Section 4.5 Employee Parking; Option to Purchase Portion of Tract II.
(a) MR Sub and its successors and assigns shall make available to the
Joint Venture, the portion of Tract II depicted on Exhibit G attached hereto and
incorporated herein by this reference for the Joint Venture to construct up to
one thousand four hundred (1,400) surface parking spaces for use by employees of
the Joint Venture and of its lessees (the "Employee Parking Lot").

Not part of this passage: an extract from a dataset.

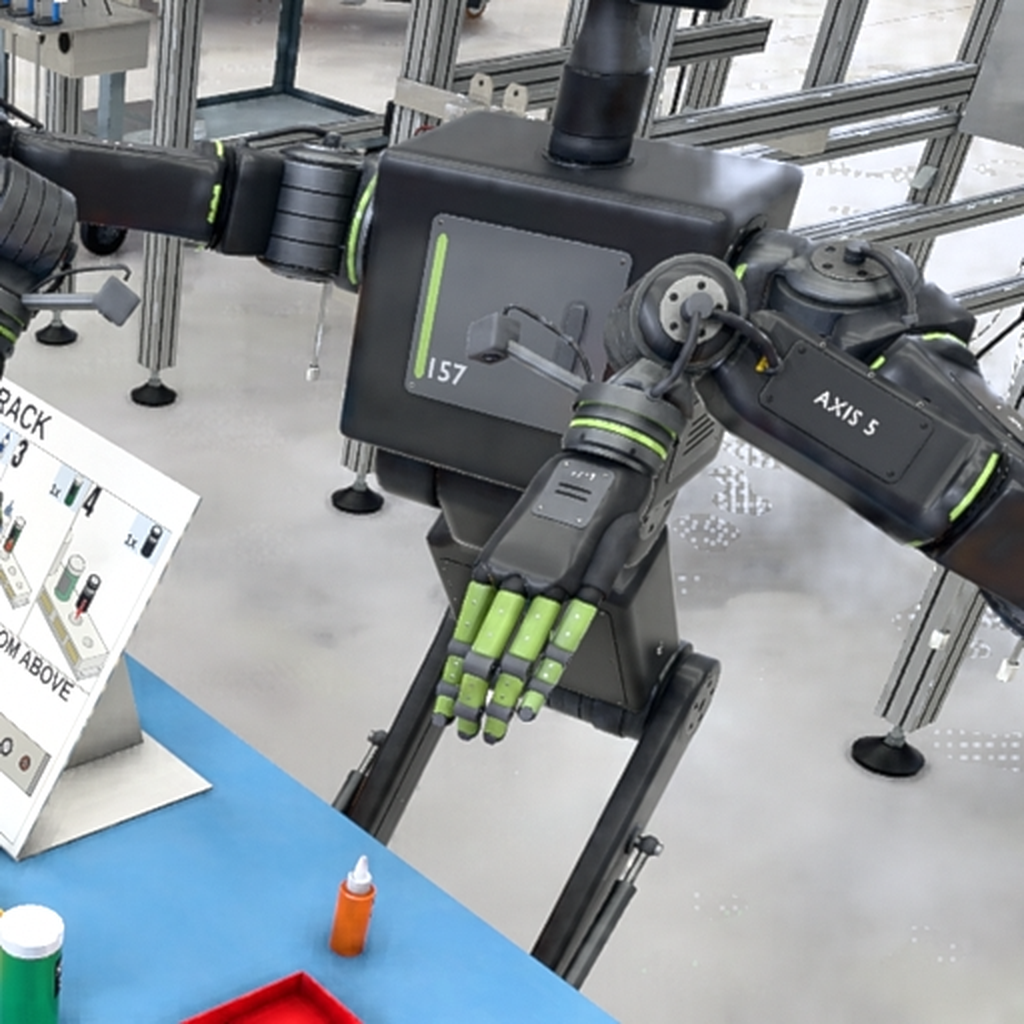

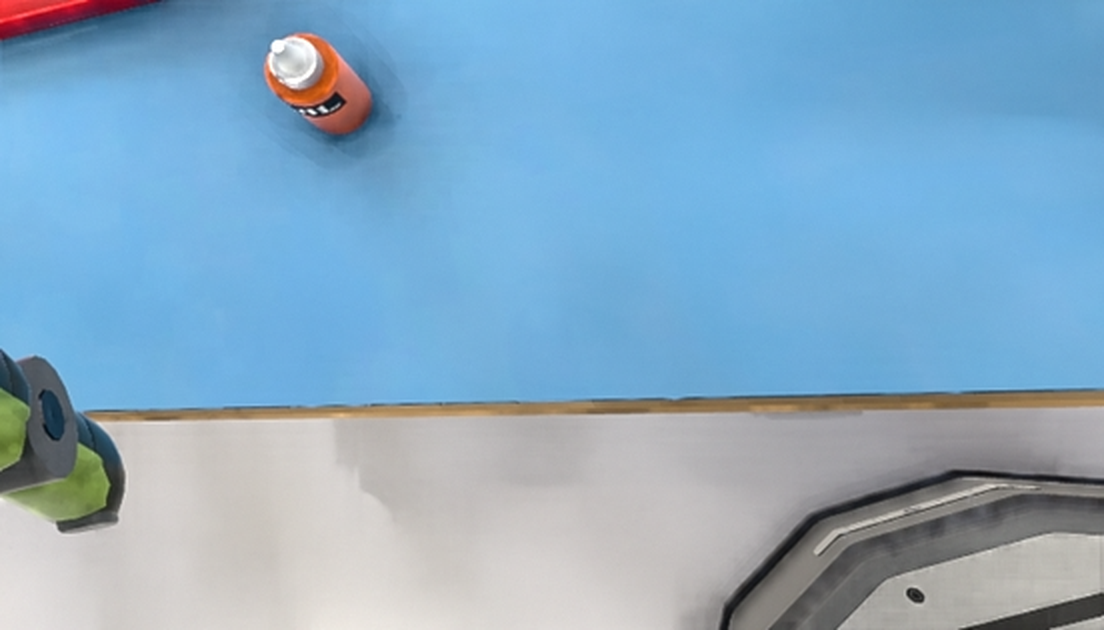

MR Sub and
its successors and assigns shall lease the land for the Employee Parking Lot to
the Joint Venture pursuant to the Employee Parking Lease, which shall be a
ground lease in form and substance reasonably acceptable to MR Sub and Managing
Venturer, but which shall provide (i) that it shall be for a term of ninety-nine
(99) years, provided that MR Sub shall have the right to terminate the Employee
Parking Lease upon any uncured material breach thereof by the Joint Venture,
upon completion and opening of an employee parking structure upon the terms and
provisions of Section 4.5(b) hereof in which the Joint Venture is afforded a
minimum of 1,400 parking spaces, or upon any sale of Tract II in accordance with
the terms and provisions of Section 4.5(c) hereof; (ii) that commencing upon the
date that the Employee Parking Lot is completed and is available for use by the
Joint Venture, rent shall accrue at the rate of Thirty-Five Dollars ($35) per
space per month, with such amount increasing on the fifth anniversary of the
rent commencement date and every five (5) years thereafter, based upon increases
in the United States Department of Labor, Bureau of Labor Statistics Consumer
Price Index for All Urban Consumers, United States Average, Subgroup "All Items"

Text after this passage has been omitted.